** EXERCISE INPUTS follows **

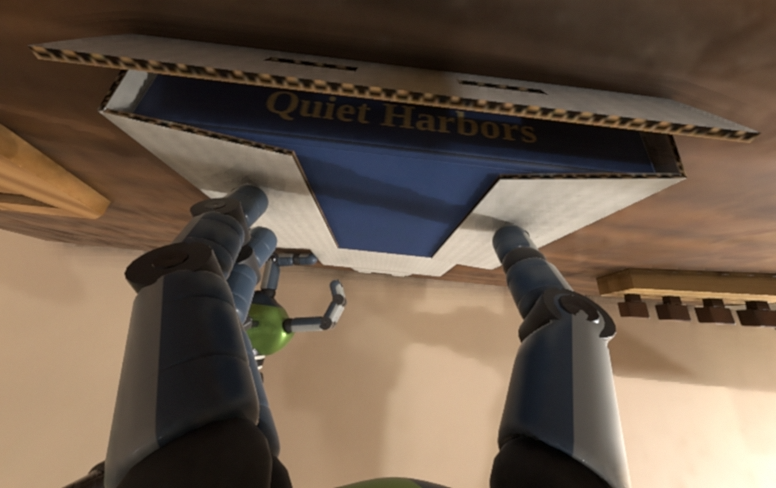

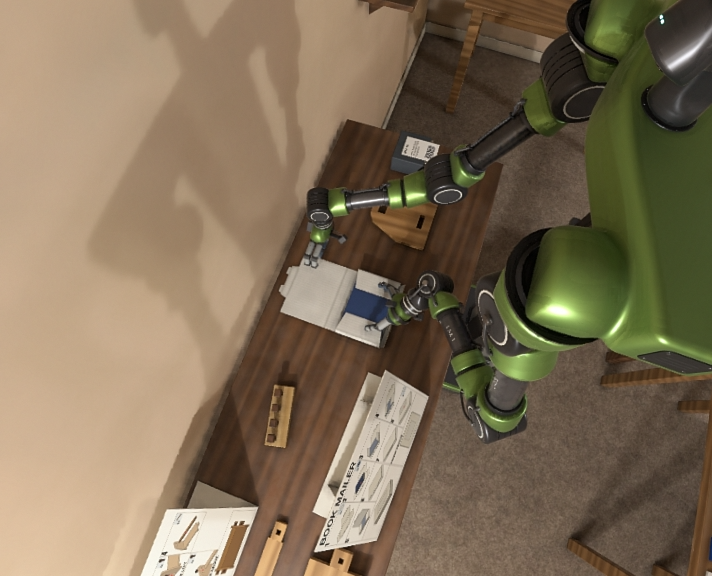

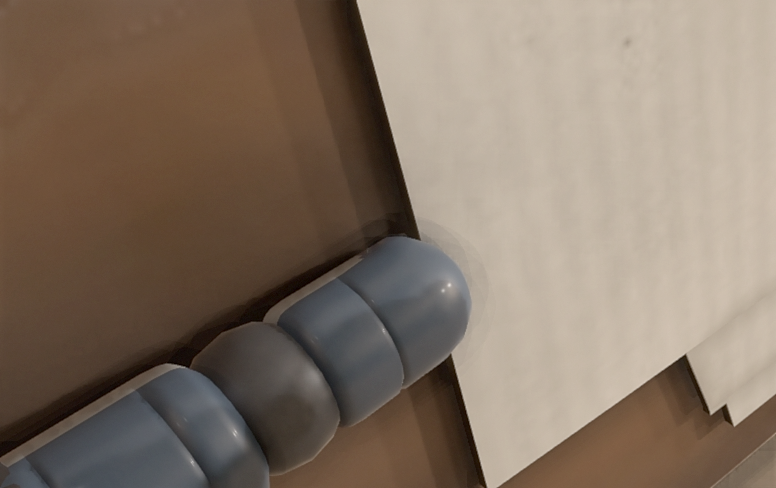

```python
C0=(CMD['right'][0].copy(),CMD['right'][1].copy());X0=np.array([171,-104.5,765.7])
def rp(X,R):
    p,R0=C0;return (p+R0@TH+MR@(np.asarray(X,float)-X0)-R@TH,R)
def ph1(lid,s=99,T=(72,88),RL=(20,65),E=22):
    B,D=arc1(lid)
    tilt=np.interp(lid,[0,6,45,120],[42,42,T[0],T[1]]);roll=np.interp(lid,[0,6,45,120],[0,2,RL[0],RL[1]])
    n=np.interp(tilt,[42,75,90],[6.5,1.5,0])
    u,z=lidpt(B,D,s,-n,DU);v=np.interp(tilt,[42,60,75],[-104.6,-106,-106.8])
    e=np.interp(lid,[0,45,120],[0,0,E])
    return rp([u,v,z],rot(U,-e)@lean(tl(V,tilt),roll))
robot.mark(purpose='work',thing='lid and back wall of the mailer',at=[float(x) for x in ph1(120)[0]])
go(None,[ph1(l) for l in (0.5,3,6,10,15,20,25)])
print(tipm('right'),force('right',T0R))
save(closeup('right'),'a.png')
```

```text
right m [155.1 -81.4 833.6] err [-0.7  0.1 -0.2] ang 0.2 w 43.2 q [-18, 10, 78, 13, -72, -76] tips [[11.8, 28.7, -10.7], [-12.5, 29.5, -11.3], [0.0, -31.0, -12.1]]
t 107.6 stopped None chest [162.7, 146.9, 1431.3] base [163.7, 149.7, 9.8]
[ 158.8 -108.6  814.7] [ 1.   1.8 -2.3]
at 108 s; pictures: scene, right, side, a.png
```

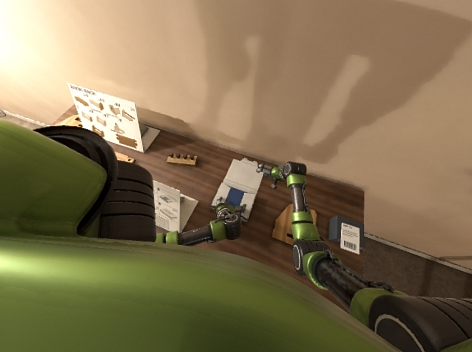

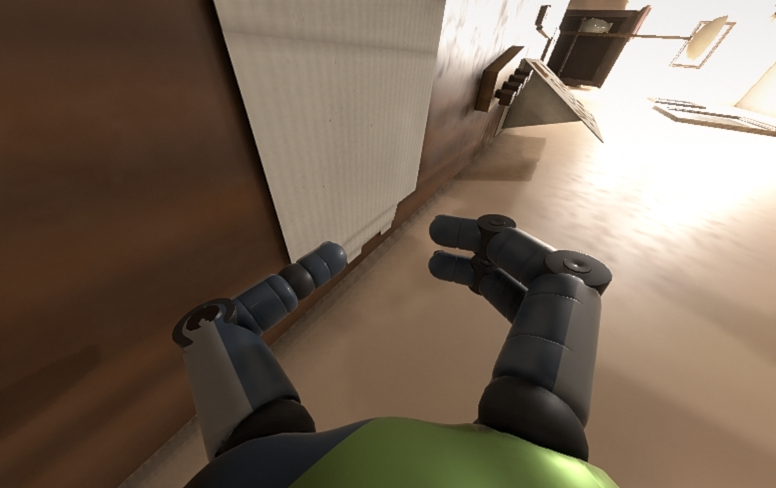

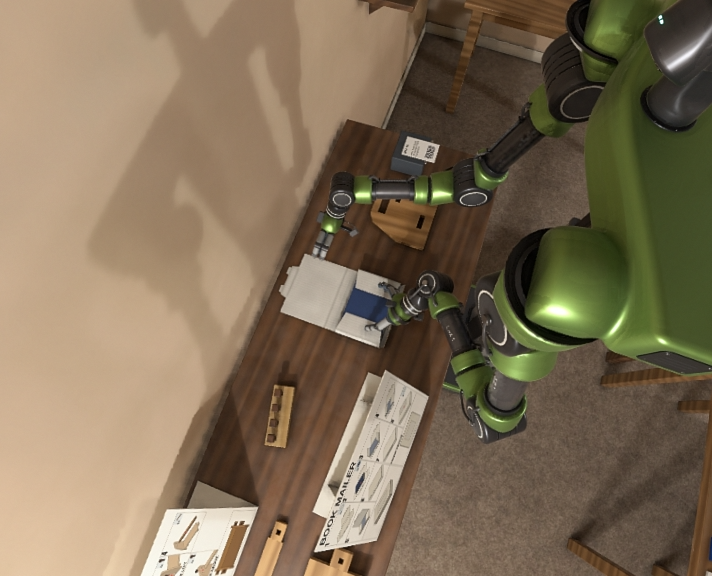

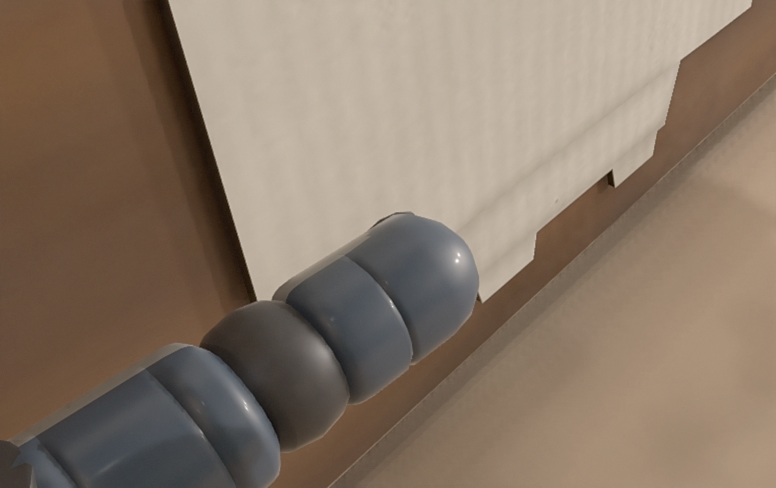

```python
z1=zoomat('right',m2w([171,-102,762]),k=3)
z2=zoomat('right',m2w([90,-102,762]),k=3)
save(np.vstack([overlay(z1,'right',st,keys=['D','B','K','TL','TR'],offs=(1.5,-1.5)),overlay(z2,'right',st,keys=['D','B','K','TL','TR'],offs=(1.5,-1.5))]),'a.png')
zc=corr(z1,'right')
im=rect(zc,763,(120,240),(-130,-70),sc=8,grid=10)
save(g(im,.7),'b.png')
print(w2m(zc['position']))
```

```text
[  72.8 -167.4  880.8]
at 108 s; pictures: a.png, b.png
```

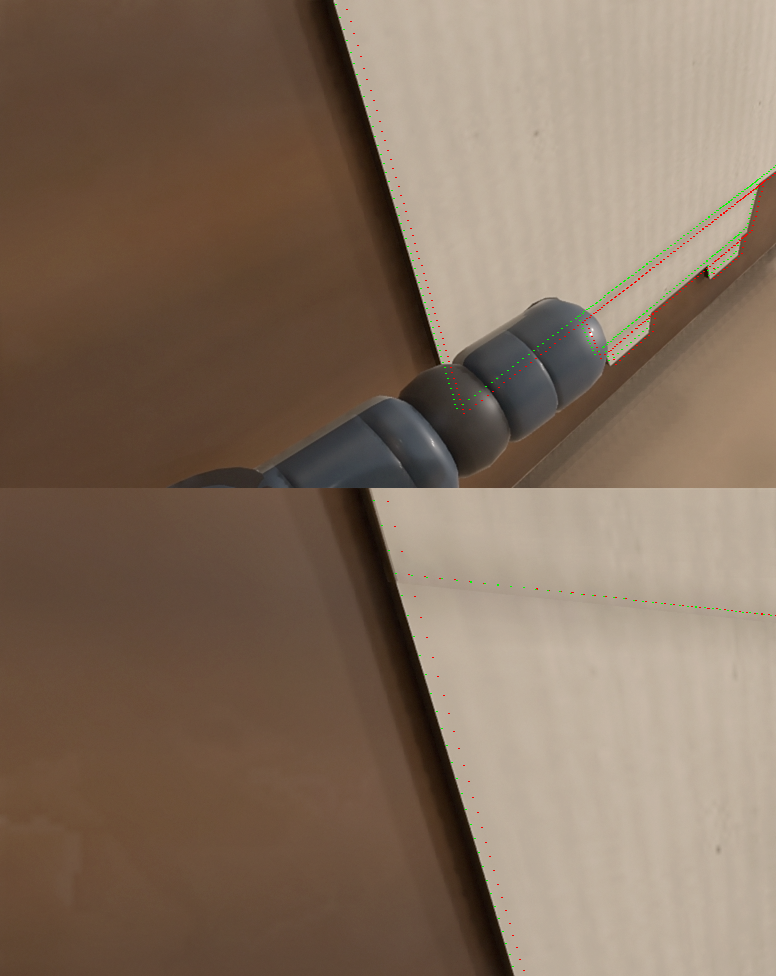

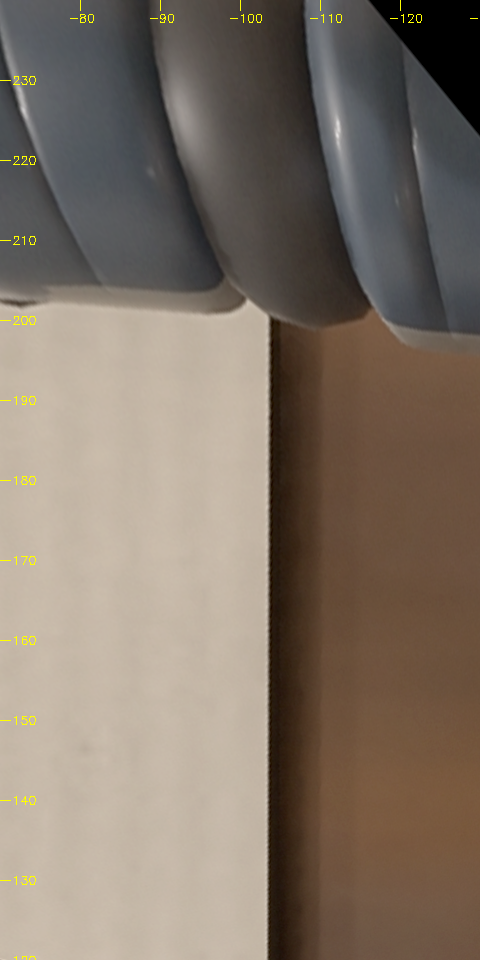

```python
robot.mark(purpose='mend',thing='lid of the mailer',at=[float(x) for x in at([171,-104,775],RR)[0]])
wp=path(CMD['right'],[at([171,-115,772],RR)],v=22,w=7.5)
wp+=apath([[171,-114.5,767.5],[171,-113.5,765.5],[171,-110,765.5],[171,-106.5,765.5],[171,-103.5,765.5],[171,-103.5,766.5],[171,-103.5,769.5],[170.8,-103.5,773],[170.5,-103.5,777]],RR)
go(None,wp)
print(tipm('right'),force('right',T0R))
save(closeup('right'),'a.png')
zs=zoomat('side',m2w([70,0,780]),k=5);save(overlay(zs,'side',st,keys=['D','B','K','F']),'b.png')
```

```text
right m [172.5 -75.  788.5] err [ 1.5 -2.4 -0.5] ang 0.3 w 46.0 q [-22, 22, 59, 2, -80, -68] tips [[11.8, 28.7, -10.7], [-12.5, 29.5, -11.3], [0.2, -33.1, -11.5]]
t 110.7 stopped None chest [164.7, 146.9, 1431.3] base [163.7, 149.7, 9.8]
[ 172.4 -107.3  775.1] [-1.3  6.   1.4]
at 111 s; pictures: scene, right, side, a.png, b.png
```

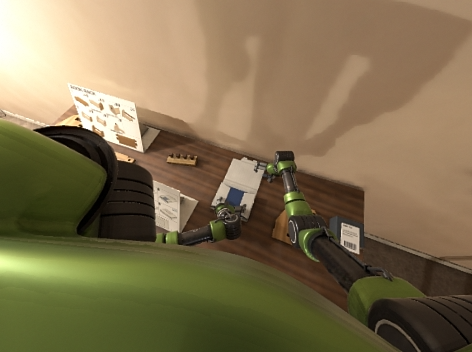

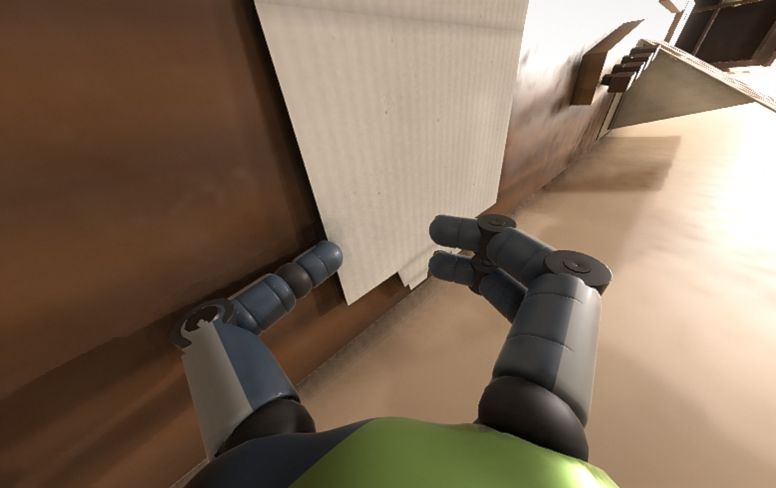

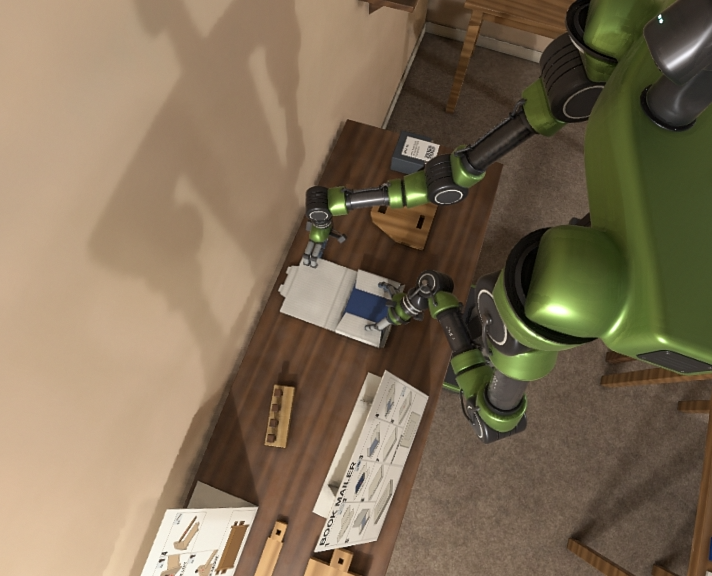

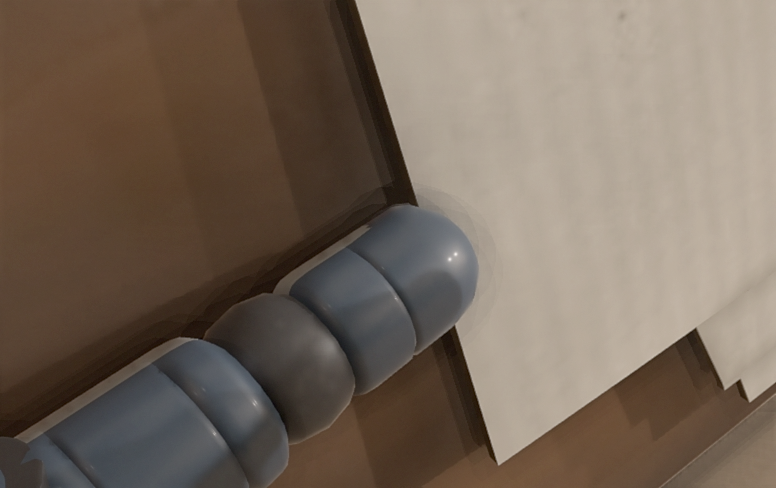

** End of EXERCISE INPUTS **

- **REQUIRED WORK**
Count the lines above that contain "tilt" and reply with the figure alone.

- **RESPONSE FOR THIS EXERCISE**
4